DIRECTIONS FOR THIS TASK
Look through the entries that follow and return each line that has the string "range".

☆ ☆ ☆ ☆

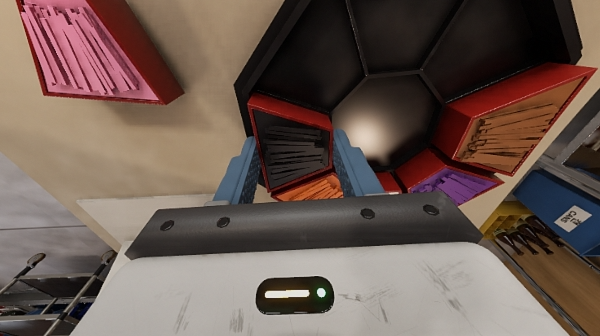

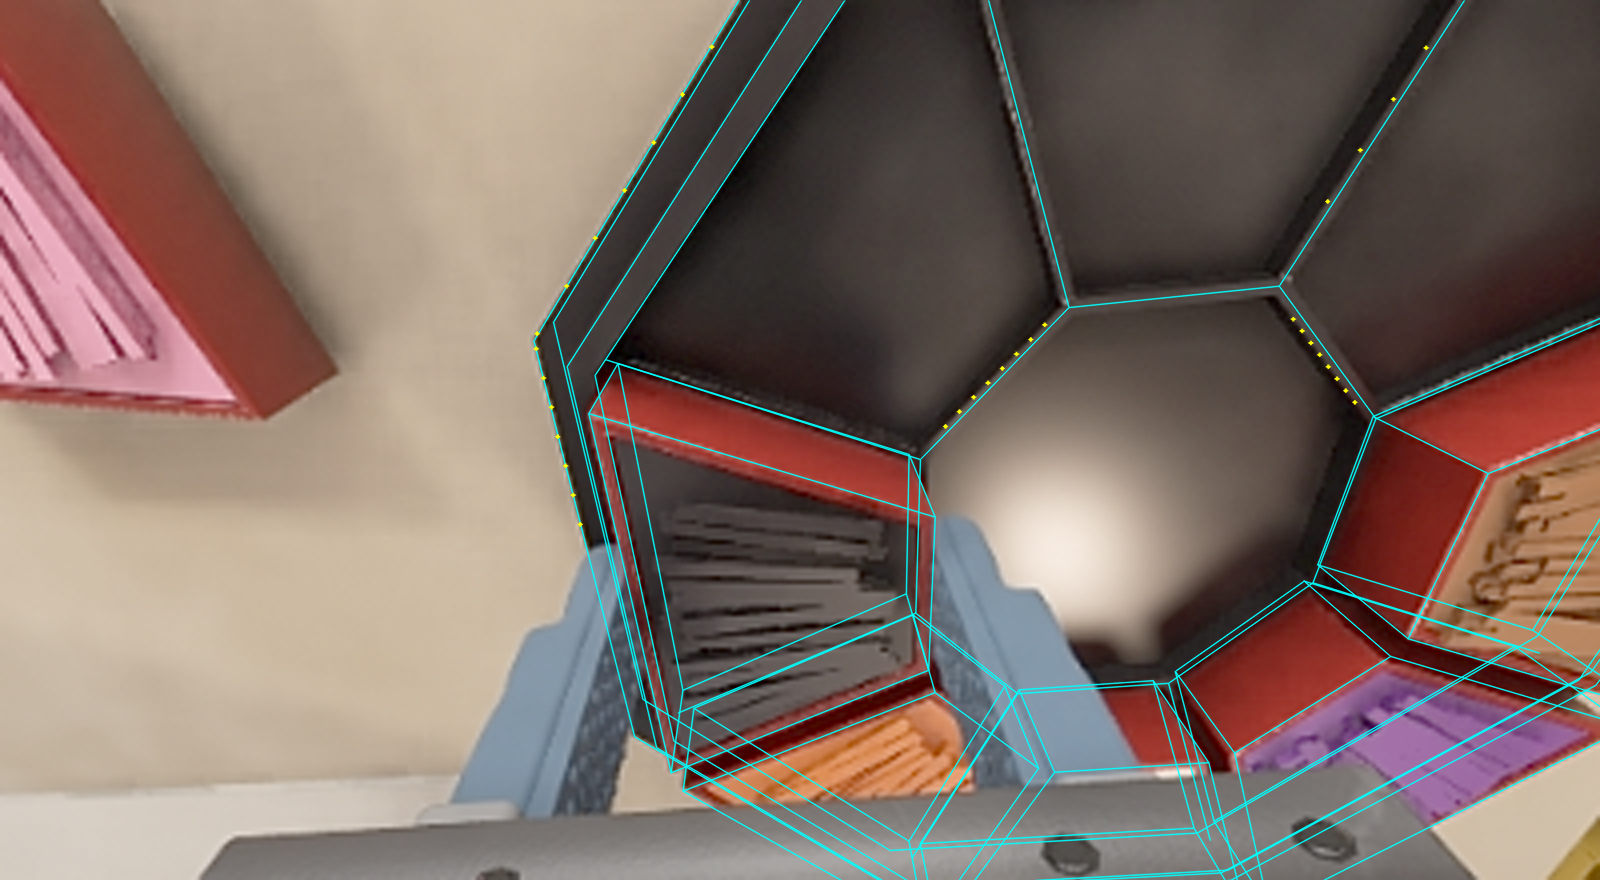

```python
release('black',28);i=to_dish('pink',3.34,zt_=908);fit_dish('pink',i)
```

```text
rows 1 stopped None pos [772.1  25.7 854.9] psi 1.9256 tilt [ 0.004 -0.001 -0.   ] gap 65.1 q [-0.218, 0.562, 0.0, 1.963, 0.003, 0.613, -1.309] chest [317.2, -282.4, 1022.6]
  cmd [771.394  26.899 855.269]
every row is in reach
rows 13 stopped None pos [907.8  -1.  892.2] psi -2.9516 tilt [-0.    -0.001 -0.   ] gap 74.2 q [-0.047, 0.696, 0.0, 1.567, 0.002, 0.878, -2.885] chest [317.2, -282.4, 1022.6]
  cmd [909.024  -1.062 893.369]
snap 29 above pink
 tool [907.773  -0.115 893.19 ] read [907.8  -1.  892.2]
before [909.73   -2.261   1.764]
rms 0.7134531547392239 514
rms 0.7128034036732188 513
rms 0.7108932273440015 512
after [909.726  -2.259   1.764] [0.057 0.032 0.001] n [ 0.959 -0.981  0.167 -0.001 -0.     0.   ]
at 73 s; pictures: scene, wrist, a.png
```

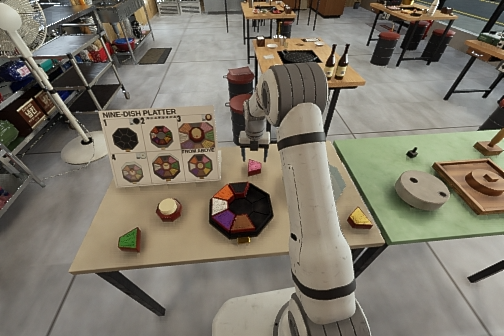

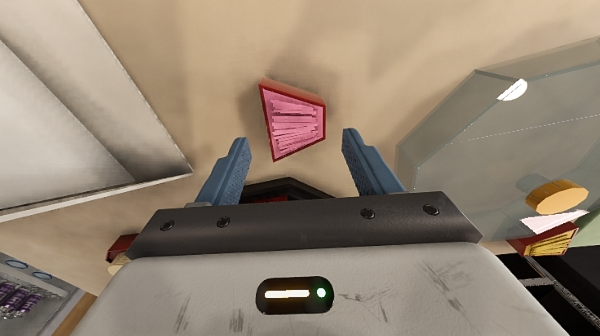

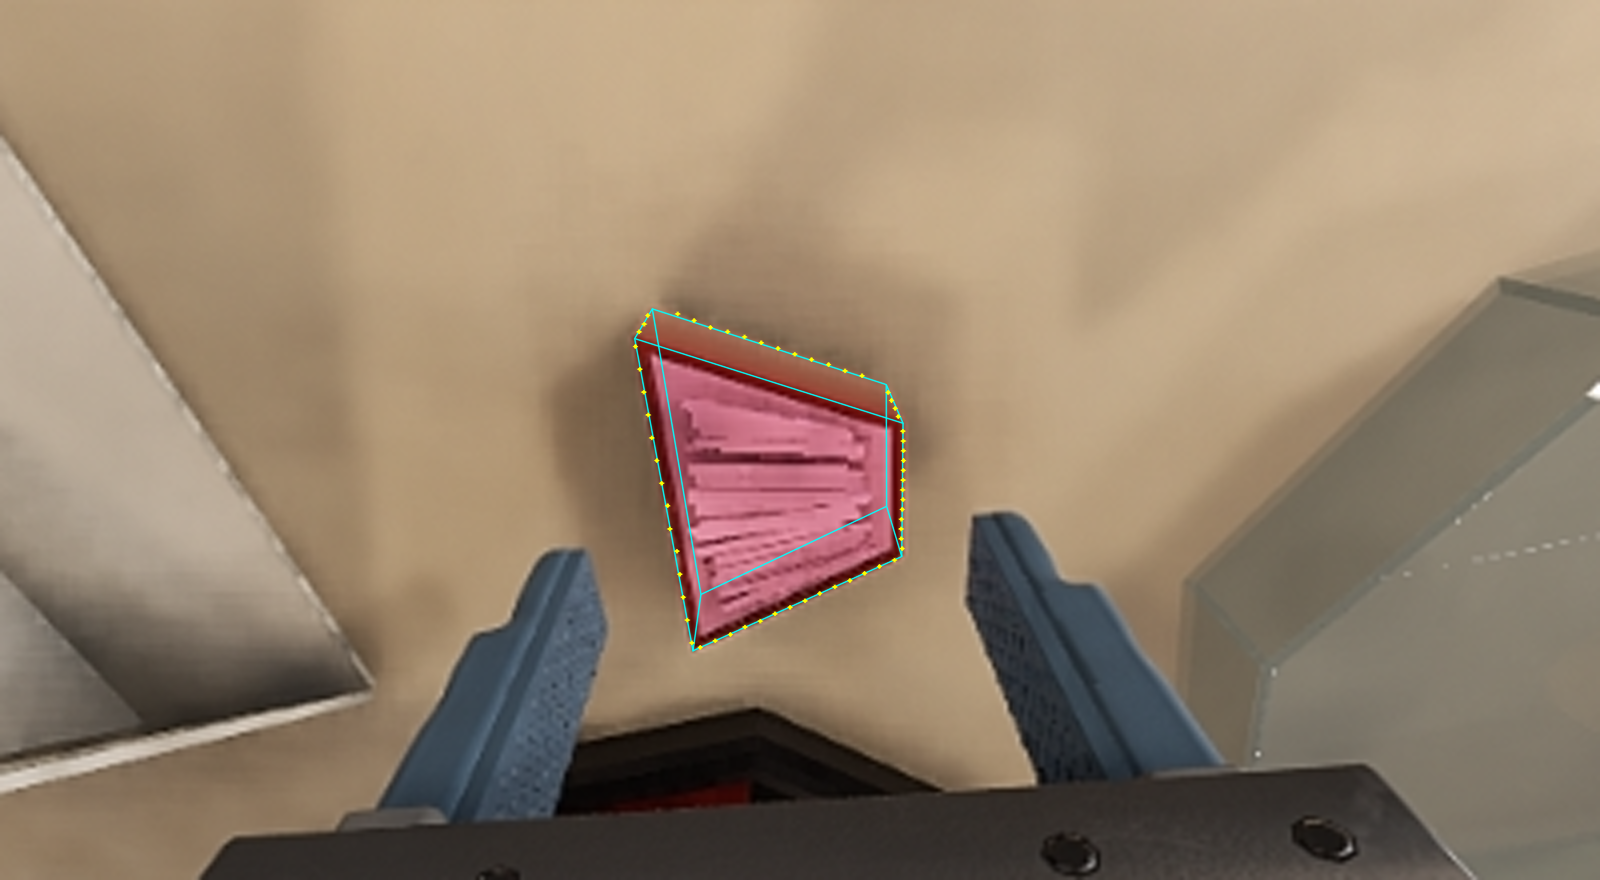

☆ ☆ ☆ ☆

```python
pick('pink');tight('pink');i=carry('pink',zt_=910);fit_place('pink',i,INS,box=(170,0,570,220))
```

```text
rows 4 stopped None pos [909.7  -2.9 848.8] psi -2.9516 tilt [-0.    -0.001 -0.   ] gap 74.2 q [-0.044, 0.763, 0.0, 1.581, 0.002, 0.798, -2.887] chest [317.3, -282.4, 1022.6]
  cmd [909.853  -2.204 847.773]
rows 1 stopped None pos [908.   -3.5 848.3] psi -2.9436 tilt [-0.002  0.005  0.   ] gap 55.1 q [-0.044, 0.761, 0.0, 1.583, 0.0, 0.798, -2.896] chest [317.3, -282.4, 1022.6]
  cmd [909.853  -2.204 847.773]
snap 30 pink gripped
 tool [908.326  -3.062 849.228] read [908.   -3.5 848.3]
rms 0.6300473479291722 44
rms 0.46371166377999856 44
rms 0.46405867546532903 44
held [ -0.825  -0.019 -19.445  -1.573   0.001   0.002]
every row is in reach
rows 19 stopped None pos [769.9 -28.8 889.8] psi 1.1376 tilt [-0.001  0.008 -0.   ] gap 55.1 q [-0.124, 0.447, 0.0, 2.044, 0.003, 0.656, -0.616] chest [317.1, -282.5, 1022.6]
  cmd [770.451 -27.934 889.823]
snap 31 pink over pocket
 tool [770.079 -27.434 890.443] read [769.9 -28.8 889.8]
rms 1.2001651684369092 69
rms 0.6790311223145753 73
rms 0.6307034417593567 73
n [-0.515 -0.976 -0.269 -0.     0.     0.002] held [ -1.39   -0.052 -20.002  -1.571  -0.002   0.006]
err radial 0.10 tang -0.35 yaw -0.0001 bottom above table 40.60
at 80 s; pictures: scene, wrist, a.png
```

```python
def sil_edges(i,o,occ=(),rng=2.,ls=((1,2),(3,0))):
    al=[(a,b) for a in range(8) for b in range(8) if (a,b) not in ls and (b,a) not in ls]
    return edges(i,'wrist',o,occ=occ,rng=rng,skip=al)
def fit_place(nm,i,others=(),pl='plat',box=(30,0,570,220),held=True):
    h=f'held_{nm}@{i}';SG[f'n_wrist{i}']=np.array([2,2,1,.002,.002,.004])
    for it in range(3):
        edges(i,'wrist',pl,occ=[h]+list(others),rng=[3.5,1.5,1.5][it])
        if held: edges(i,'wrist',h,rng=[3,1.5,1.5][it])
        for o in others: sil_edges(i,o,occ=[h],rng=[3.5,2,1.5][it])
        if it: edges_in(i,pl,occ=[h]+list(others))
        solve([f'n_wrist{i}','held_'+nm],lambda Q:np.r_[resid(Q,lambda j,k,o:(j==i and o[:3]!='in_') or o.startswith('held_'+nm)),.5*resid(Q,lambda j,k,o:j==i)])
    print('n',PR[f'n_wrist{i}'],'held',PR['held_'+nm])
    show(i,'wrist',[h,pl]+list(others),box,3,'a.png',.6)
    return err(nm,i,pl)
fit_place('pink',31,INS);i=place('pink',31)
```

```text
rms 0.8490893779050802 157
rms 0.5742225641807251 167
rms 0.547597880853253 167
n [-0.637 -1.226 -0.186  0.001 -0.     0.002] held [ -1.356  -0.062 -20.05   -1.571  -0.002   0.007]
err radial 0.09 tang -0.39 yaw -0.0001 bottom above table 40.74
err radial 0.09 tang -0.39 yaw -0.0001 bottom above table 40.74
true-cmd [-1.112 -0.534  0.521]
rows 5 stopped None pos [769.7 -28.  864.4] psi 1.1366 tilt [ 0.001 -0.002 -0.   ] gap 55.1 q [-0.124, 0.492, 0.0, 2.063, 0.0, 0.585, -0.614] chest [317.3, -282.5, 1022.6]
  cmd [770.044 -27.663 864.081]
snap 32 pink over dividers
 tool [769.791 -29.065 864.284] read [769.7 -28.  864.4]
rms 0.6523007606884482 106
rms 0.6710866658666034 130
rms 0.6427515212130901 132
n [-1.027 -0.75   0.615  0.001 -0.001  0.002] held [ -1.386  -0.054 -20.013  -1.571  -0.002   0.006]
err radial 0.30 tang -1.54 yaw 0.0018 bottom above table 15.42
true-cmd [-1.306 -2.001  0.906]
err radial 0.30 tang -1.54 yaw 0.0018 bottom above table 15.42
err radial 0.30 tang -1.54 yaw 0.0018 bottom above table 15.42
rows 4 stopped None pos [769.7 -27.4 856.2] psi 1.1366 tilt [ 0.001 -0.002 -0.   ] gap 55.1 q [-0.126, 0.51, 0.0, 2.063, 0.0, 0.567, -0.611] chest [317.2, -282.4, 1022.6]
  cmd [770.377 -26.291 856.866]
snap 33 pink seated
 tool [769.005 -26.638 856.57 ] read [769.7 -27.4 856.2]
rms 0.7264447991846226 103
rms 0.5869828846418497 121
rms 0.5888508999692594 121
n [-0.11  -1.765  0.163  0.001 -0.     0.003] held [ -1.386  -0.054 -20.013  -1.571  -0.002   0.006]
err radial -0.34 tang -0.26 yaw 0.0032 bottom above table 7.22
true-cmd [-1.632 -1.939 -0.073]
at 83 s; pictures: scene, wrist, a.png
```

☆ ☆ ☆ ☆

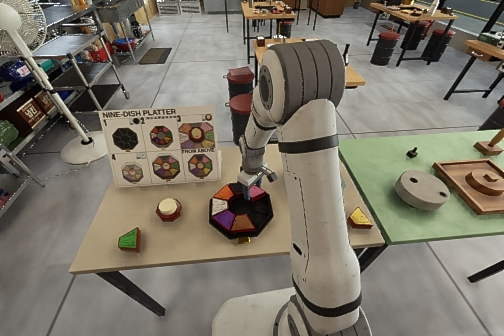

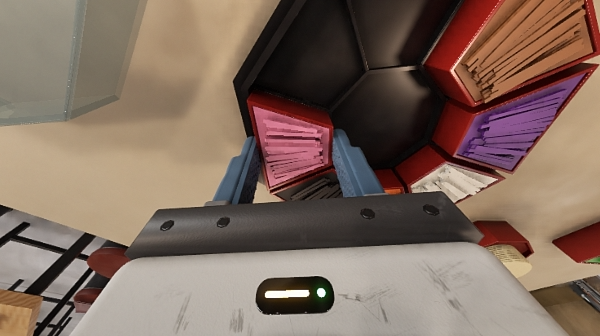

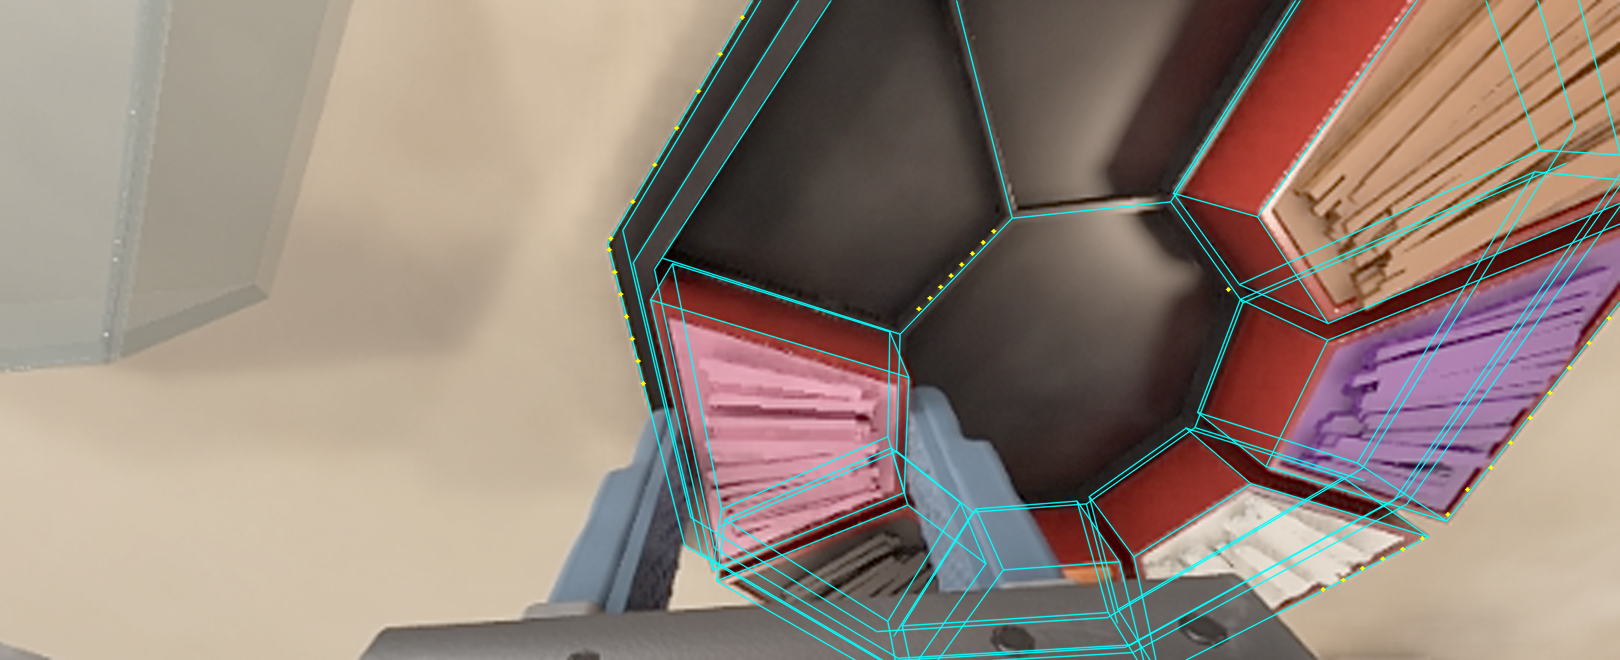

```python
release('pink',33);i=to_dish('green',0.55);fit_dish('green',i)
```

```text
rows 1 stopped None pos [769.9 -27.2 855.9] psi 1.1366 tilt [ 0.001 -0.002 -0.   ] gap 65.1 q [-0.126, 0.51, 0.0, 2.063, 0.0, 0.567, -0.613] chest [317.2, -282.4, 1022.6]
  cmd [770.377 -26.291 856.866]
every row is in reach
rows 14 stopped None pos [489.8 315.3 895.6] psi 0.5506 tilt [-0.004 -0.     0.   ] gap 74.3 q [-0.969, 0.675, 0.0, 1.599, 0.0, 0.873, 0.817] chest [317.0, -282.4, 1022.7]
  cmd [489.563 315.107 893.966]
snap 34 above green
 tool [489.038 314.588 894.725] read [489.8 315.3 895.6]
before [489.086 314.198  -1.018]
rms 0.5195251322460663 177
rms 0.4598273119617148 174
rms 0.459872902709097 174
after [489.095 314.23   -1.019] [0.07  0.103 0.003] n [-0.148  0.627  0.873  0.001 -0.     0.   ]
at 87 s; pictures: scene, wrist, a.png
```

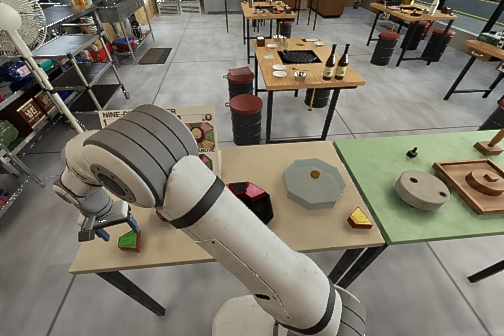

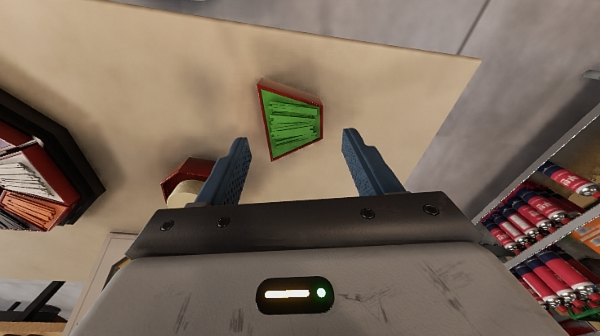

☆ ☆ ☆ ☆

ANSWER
    al=[(a,b) for a in range(8) for b in range(8) if (a,b) not in ls and (b,a) not in ls]
    for it in range(3):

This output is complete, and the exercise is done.